Second, the AI has to have guardrails. Governance. Oversight. Transparency. This is where associations differ dramatically from corporate buyers. Associations carry the torch for an entire profession. They cannot put their name on something that behaves unpredictably. They need accuracy, and they need visibility into how the system works.
Third, AI has to integrate into the actual day-to-day life of the association, not just its tech stack. Associations are already really good at turning expertise into content, education, and standards. AI should plug into that existing engine. It should help members find what matters faster, help staff see patterns in the questions members are asking, and turn those interactions into smarter, more targeted content over time.
And finally, proof matters more than promise. The early majority needs to know that another association similar to them used the system successfully. Not a tech company. Not a startup. Someone who looks like them.
Those four things together are the path across the chasm. If we build AI in this direction, it becomes real infrastructure for associations. If we don’t, it becomes another abandoned experiment.
Where We Go From Here
I’ve been in this space long enough to see the waves of hype come and go. And right now, AI is standing in the most important moment of its entire arc.

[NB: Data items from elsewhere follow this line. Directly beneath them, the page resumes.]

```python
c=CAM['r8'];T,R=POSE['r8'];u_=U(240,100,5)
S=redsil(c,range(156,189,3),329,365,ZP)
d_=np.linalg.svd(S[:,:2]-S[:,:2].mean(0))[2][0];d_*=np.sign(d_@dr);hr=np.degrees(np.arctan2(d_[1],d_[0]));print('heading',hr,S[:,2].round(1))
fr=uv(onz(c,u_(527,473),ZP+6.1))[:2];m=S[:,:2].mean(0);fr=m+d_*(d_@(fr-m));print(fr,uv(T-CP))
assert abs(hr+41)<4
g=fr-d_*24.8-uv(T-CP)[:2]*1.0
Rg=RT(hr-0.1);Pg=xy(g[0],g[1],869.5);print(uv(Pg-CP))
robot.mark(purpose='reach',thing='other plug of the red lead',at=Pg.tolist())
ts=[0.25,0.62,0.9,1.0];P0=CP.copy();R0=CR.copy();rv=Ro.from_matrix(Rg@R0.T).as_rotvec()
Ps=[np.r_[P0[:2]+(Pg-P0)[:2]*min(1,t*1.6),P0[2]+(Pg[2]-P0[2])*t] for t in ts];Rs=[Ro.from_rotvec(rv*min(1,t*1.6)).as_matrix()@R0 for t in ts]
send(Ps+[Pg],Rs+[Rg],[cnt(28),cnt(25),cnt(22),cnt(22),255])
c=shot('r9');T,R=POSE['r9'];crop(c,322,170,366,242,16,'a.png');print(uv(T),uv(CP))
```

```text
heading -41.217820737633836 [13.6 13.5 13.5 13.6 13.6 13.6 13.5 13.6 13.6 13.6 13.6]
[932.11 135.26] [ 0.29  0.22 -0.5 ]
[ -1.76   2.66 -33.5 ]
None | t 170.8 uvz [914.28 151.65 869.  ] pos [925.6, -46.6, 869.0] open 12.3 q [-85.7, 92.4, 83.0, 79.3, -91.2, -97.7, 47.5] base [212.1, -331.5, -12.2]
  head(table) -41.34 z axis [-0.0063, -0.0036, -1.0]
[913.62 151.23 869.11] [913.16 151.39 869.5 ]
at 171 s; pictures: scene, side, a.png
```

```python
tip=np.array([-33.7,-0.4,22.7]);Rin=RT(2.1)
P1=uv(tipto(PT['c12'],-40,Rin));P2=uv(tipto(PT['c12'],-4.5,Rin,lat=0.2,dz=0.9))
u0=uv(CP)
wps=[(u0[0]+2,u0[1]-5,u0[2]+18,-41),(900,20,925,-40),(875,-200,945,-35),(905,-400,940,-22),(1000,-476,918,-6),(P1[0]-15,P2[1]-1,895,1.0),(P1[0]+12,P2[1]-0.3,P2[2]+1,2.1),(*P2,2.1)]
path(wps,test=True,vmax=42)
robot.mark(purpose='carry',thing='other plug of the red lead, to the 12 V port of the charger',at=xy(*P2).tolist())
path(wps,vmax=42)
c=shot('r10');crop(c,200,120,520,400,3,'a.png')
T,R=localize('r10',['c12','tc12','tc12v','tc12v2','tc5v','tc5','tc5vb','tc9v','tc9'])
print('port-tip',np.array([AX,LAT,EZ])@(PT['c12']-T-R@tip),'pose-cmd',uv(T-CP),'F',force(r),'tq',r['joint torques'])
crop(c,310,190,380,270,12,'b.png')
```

This is the moment that decides whether it becomes a generational upgrade for associations or whether it becomes a cautionary tale.
I believe associations can cross the chasm. I believe they can adopt AI in a way that truly enhances member value, improves staff workflows, supports learning, increases engagement, and produces entirely new knowledge and insights. But it only happens if we take the early majority seriously and build tools that match their needs.
That has been our focus at Betty from day one. Not building AI toys. Not building demos. But building AI that is grounded in association content, governed, integrated, safe, and aligned with how associations actually operate. Our goal is to help associations cross the chasm with confidence and unlock the value waiting on the other side.
AI can be transformational for associations. The upside is real. But this is the moment where we decide whether that transformation becomes reality or whether it stalls out.
We are in the chasm right now. And what we do next will determine which side we land on.